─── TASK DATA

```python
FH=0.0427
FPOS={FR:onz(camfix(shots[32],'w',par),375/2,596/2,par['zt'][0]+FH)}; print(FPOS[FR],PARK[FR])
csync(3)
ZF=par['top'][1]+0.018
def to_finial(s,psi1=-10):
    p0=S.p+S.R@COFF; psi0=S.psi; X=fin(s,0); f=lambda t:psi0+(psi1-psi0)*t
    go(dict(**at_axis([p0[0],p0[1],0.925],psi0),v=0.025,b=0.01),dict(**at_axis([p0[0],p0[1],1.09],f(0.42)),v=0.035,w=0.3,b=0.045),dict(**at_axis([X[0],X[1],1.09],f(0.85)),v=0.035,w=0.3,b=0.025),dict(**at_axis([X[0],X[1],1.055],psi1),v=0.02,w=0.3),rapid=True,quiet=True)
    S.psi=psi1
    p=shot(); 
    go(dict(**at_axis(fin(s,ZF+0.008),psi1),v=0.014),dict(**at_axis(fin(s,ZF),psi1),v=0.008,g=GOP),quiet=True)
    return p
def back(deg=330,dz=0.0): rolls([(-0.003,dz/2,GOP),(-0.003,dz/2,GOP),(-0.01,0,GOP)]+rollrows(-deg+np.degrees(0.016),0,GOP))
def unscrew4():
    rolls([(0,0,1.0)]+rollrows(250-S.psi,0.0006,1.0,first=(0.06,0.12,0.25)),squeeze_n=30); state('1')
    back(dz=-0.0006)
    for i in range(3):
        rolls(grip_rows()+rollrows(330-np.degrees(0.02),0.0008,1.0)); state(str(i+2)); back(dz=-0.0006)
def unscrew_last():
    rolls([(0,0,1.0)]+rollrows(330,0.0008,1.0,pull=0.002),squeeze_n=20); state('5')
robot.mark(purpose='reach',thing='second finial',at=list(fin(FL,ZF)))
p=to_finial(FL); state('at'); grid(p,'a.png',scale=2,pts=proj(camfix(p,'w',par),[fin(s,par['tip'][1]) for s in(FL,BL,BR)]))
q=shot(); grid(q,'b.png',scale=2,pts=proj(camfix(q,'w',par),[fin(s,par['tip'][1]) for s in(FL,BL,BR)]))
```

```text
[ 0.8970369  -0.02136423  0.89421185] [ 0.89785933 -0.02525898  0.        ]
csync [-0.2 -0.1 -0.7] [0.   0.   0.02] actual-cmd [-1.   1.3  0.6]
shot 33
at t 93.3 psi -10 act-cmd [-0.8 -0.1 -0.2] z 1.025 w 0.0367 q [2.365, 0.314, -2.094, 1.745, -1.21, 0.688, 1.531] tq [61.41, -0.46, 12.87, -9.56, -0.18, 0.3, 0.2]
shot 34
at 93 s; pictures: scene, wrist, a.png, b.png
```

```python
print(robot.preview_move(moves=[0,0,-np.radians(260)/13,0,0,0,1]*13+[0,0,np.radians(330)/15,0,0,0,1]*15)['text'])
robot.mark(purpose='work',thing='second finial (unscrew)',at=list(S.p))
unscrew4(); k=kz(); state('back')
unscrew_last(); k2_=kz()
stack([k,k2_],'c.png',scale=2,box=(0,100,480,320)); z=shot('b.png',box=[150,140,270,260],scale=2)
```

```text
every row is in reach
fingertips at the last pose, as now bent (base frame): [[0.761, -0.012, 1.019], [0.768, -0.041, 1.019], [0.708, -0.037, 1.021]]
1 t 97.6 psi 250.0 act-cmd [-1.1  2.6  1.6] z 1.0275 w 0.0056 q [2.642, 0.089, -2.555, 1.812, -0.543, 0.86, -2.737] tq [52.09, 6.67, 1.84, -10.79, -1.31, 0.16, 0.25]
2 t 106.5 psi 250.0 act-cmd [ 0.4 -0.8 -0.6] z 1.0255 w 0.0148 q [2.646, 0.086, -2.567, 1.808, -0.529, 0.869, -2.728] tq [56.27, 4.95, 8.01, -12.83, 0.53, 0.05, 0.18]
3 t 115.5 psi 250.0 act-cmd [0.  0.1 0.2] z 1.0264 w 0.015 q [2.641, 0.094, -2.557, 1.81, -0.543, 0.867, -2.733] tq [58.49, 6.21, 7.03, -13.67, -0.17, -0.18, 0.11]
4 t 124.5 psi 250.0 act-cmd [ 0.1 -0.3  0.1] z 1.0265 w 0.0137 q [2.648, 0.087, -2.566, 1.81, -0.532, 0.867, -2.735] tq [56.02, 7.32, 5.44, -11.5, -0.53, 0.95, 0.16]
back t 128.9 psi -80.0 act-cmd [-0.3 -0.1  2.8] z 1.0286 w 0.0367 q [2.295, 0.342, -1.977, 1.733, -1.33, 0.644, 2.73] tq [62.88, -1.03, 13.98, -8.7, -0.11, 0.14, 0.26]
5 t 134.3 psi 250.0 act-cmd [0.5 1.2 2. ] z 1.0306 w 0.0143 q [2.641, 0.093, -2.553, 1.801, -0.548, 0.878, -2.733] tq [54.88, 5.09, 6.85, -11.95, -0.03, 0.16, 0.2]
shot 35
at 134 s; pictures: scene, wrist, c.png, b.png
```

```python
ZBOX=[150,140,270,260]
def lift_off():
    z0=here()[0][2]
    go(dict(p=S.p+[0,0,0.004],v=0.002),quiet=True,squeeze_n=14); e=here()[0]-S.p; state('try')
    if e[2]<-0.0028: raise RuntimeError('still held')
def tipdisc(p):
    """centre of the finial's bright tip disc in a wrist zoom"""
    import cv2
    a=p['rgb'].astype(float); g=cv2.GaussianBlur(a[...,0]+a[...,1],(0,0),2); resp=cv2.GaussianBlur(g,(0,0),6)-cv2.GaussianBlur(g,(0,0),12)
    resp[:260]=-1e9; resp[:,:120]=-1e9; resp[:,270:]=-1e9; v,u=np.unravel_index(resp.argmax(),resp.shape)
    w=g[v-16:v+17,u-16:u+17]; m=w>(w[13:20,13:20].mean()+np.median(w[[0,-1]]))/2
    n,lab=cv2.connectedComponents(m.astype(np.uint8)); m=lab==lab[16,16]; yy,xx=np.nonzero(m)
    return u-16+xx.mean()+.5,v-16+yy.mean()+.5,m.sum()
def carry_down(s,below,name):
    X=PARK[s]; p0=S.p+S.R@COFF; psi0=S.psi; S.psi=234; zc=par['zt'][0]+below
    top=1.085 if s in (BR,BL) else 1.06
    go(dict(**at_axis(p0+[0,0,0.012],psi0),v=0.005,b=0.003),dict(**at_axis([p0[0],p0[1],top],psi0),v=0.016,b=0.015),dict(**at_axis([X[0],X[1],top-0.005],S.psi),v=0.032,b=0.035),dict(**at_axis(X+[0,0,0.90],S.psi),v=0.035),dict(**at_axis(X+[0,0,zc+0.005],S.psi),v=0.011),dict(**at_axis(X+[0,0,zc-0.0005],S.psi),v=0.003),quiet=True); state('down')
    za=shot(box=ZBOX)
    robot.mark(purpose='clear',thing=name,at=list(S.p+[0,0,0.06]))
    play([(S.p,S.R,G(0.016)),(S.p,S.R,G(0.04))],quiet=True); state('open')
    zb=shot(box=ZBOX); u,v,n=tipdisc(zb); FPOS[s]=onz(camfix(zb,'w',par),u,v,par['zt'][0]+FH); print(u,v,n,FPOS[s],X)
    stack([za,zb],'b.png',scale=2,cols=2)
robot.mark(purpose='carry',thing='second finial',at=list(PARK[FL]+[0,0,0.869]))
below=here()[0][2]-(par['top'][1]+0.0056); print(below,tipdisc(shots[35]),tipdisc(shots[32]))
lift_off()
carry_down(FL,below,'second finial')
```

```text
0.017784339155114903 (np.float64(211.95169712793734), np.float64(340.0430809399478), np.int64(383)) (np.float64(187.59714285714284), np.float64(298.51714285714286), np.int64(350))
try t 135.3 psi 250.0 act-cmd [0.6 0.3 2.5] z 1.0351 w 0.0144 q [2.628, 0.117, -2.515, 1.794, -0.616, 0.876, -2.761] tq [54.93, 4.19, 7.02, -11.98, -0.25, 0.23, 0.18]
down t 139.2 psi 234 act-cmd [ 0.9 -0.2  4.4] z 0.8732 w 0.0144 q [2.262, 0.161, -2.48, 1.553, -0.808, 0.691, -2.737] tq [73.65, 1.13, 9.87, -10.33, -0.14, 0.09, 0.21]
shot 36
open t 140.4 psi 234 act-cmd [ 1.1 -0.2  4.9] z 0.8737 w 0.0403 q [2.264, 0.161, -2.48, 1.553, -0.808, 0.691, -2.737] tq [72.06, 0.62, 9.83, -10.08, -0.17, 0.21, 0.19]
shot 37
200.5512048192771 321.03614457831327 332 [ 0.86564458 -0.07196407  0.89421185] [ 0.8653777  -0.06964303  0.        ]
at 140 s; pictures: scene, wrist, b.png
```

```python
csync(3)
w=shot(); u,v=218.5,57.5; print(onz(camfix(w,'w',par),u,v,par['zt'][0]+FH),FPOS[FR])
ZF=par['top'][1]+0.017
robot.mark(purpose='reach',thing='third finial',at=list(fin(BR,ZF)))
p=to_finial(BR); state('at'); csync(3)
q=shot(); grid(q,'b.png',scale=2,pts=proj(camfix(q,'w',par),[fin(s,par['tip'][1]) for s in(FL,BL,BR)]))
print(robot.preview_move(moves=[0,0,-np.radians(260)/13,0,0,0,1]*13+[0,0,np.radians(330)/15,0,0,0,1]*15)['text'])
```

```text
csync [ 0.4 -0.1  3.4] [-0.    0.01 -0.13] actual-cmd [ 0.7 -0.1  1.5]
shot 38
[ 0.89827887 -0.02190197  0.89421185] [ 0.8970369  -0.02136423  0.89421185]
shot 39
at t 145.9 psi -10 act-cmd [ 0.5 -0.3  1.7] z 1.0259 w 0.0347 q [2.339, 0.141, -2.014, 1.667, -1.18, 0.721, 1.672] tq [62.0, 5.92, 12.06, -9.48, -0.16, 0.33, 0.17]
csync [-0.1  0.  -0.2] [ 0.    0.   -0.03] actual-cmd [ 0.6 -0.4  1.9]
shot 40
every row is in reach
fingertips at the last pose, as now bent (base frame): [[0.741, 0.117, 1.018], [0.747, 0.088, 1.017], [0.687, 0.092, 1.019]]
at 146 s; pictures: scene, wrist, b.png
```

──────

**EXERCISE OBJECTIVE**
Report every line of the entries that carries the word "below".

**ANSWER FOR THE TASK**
def carry_down(s,below,name):
    X=PARK[s]; p0=S.p+S.R@COFF; psi0=S.psi; S.psi=234; zc=par['zt'][0]+below
below=here()[0][2]-(par['top'][1]+0.0056); print(below,tipdisc(shots[35]),tipdisc(shots[32]))
carry_down(FL,below,'second finial')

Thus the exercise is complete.